13. Kit farmaceutico per uso sequenziale nel trattamento di patologie in cui è necessaria o consigliata una induzione dell’angiogenesi comprendente almeno un contenitore contenente agente che regola in modo negativo l’attività di TMEM230 come definito in una qualsiasi delle rivendicazioni da 1 a 9 e almeno un contenitore comprendente un agente che regola/modula in modo positivo l’attività dei TMEM230 come definito in una qualsiasi delle rivendicazioni da 1 a 4 in cui detta patologia è patologia è scelta tra malattie croniche che inducono danni al tessuto vascolare; trauma vascolare acuto, arteriopatie degli arti inferiori, trombosi venosa profonda, le vasculopatie di Reynaud, arteriopatie croniche obliteranti, ulcere vascolari, retinopatia diabetica e tutte le complicanze vascolari del diabete incluse le arteriopatie del piede diabetico, le trombosi delle arterie retiniche, i traumi vascolari acuti, l’ischemia del miocardio il danno ischemico al miocardio, e le ischemie cuore infartuato, le patologie occlusive delle arterie cerebrali e l’infarto ischemico cerebrale, vasculopatie cerebrali, demenza di tipo arteriosclerotico legata al sistema vascolare, ischemie indotte da disturbi vascolari e nelle malattie come diabete, insufficienza arteriosa, malattie delle arterie periferiche, ictus, degenerazione vascolare indotta da invecchiamento, degenerazione maculare; nelle infiammazioni croniche tra cui artrite reumatoide, malattia di Crohn, psoriasi, endometriosi, tumori solidi in fase precoce o avanzata.
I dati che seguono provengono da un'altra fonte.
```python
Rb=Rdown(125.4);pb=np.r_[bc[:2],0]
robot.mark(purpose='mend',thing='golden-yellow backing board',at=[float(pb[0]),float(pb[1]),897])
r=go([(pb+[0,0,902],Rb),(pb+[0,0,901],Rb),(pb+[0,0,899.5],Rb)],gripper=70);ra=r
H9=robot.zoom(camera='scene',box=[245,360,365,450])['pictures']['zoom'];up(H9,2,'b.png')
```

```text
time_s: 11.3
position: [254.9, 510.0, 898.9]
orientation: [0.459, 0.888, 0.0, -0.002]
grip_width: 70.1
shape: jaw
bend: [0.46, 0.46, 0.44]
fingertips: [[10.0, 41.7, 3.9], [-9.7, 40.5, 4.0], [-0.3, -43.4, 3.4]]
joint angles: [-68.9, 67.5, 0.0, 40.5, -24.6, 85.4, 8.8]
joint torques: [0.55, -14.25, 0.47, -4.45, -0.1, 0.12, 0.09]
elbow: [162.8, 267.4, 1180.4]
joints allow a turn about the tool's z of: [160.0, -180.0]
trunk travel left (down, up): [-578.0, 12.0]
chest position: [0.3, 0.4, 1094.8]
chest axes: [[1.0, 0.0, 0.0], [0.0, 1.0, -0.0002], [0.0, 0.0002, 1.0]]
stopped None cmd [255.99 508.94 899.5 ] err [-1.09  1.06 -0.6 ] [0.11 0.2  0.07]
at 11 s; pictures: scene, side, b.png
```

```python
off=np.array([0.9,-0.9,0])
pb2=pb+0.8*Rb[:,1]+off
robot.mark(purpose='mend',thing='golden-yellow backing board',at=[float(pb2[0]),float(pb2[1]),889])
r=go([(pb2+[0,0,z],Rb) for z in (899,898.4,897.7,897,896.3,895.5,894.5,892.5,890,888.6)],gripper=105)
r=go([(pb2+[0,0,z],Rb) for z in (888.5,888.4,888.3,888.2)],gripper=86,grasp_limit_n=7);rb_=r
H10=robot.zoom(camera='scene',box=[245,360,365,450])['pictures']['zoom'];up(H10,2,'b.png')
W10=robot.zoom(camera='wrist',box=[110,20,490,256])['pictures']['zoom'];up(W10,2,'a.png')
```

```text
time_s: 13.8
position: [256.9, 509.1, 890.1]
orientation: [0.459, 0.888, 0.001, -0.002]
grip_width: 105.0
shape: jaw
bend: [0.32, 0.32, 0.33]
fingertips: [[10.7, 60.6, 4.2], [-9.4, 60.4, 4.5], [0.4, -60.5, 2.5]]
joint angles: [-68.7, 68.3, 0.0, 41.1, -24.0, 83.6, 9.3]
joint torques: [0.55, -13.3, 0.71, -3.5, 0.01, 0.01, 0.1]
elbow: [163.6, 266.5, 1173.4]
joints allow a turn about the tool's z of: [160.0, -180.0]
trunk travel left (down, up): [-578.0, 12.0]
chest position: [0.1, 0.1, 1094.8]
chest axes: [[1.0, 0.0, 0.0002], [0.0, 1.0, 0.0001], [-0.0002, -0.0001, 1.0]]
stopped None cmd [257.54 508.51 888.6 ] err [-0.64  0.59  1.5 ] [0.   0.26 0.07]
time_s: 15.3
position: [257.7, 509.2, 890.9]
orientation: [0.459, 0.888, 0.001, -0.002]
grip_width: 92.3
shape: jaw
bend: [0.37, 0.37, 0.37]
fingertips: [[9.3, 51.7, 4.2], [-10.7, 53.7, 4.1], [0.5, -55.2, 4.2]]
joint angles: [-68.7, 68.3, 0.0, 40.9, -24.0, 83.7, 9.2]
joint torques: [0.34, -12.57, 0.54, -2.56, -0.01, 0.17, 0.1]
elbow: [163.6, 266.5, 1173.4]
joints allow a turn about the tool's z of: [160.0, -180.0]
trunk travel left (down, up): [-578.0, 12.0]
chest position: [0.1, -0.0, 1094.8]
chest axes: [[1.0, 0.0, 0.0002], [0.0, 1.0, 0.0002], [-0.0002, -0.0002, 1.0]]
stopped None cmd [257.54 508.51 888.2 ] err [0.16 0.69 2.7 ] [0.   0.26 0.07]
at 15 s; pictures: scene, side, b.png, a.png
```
14. Metodo per la diagnosi di cellule tumorali circolanti o cellule metastatiche in pazienti affetti da cancro comprendente il passaggio di quantificare l’espressione di TMEM230 in un campione di sangue o di siero di un paziente affetto da cancro confrontare l’espressione di TMEM230 in detto campione rispetto a quella rilevata in un campione di controllo rappresentante i valori di espressione di TMEM230 in sangue o siero di un pool di individui sani in cui, quando l’espressione di TMEM230 nel campione del paziente analizzato è pari ad almeno 2 volte, preferibilmente 4 volte, preferibilmente 6 volte l’espressione di TMEM230 nel campione di controllo, è indicativa della presenza di cellule tumorali circolanti e/o di cellule metastatiche in detto paziente.
15. Kit per la diagnosi di metastasi in pazienti affetti da cancro comprendente uno o più reagenti per la quantificazione di TMEM230 in campioni di siero o di sangue, uno o più campioni di controllo rappresentanti i valori di espressione di TMEM230 in sangue o siero di un individuo sano.